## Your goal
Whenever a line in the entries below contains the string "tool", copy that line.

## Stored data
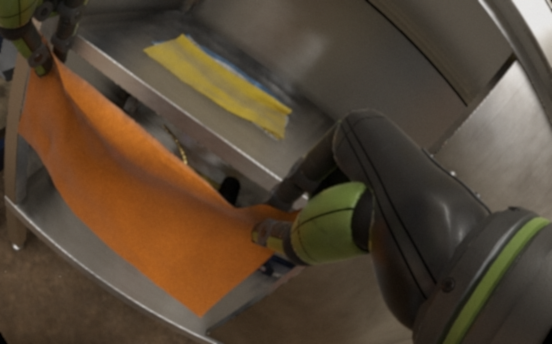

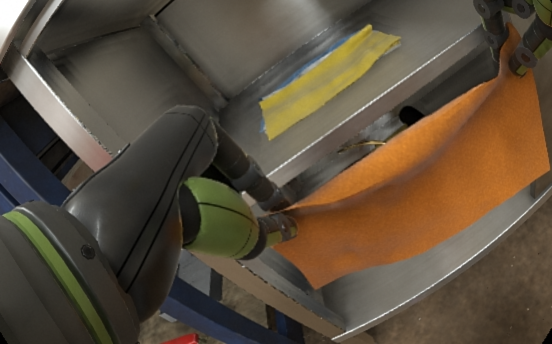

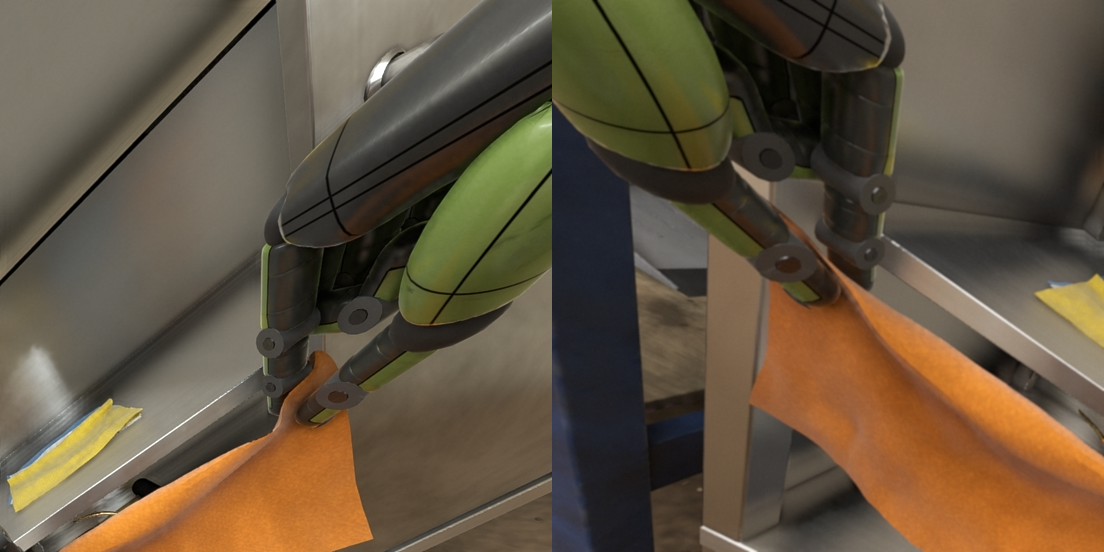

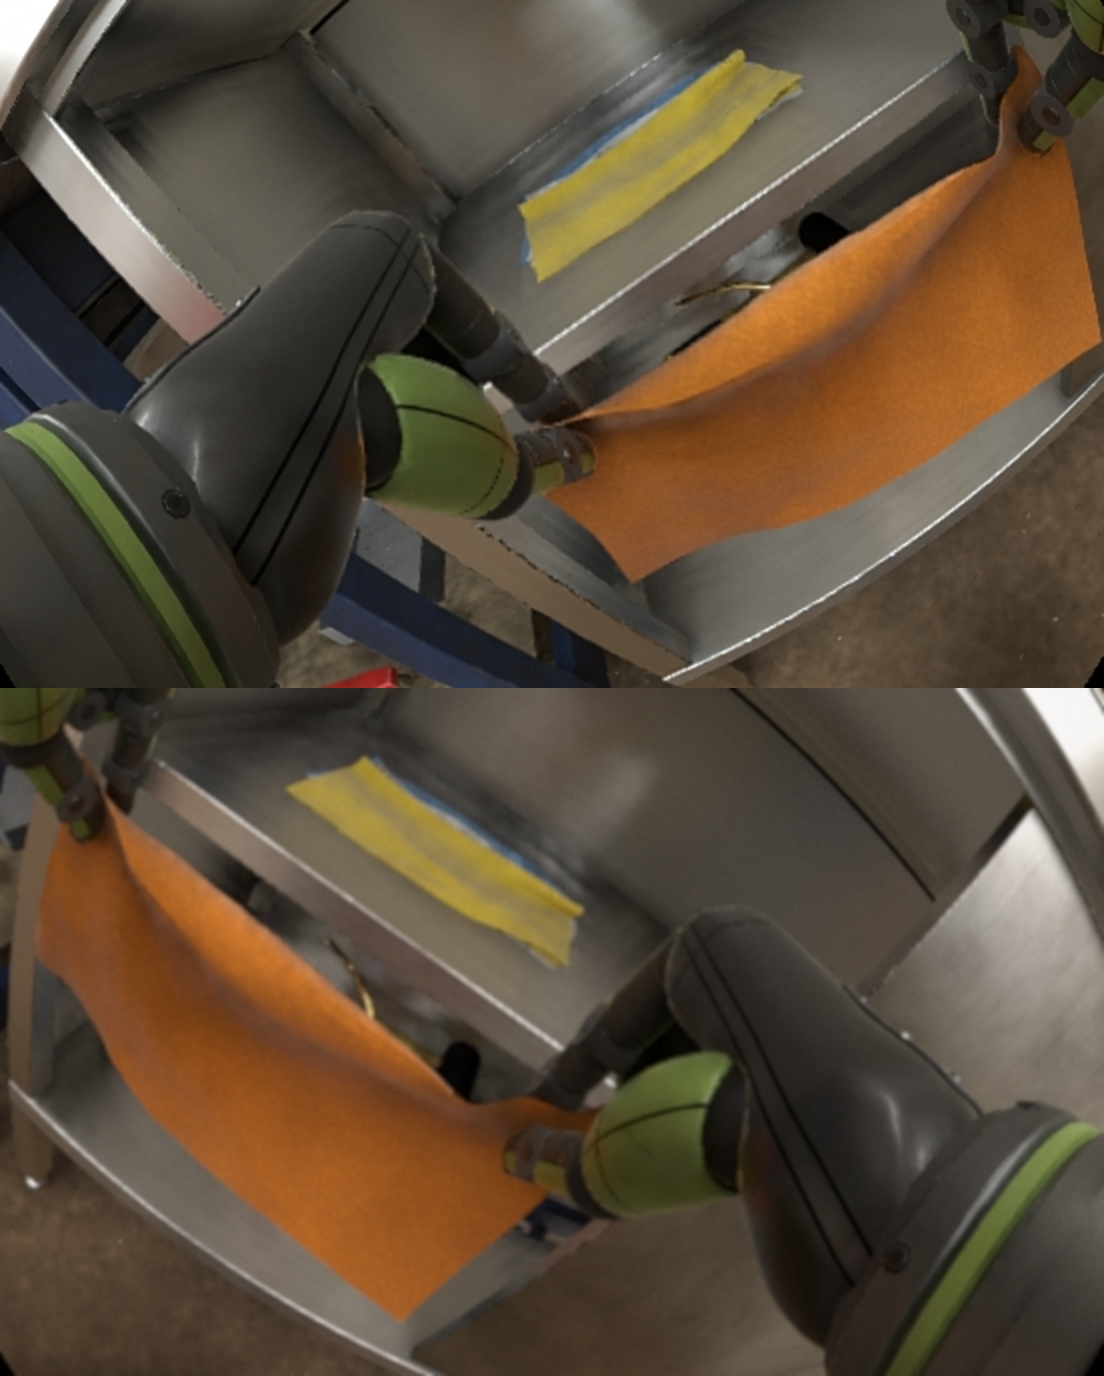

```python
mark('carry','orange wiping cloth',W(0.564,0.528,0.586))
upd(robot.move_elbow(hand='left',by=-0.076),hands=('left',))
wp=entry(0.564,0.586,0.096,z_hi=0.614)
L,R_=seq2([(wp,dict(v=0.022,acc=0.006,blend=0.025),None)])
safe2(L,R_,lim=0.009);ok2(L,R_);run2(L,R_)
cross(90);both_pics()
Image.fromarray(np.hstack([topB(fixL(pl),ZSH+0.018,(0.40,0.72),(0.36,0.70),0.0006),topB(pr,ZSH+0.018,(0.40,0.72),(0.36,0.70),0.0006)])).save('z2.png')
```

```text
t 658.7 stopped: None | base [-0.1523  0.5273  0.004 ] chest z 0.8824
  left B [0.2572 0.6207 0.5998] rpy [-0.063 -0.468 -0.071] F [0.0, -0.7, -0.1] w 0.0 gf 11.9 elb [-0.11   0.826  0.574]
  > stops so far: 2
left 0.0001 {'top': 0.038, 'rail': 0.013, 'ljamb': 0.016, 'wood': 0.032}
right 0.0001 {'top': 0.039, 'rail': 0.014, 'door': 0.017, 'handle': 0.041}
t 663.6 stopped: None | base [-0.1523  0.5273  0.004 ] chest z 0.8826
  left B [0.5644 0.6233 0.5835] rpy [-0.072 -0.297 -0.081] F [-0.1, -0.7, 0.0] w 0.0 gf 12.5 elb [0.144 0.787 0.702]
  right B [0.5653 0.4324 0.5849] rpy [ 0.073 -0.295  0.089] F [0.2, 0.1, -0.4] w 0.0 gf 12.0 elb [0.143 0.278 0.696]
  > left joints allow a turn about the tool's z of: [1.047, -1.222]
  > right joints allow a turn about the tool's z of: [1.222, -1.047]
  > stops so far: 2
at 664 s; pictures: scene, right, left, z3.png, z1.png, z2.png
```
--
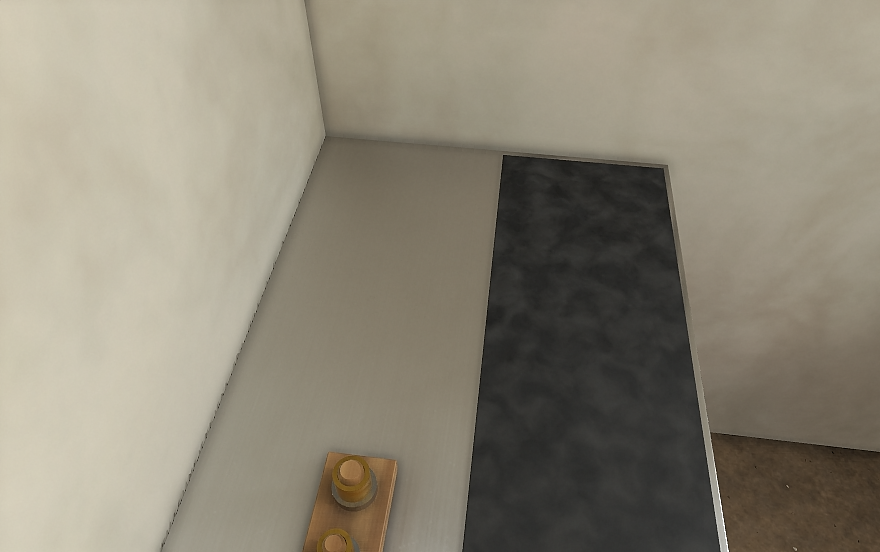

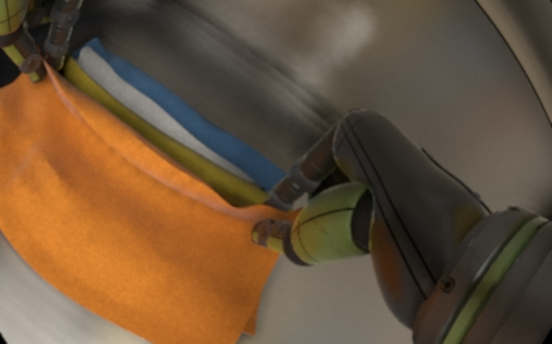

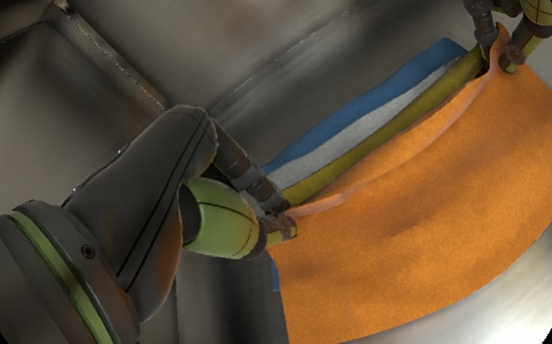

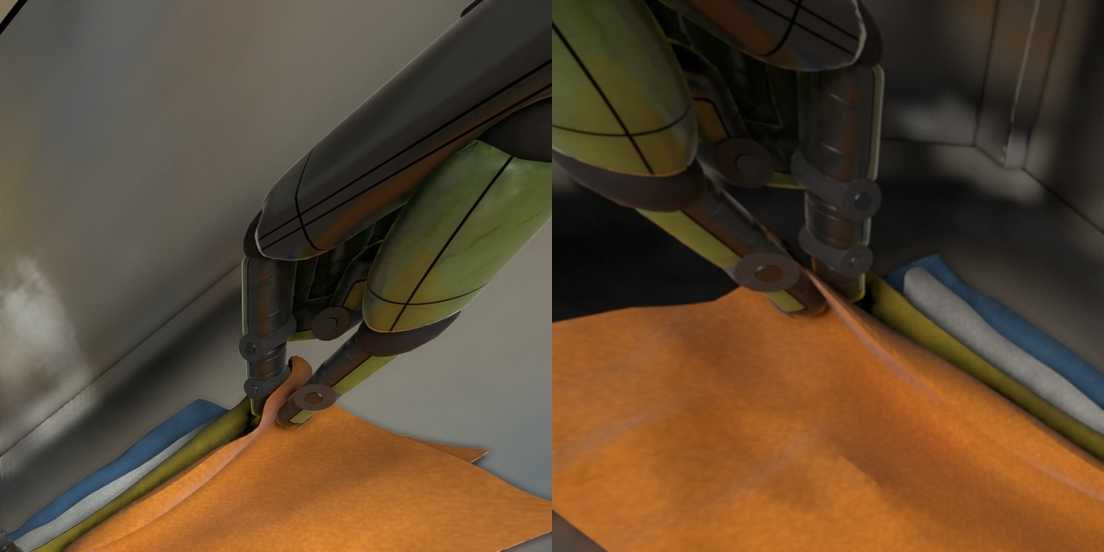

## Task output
  > left joints allow a turn about the tool's z of: [1.047, -1.222]
  > right joints allow a turn about the tool's z of: [1.222, -1.047]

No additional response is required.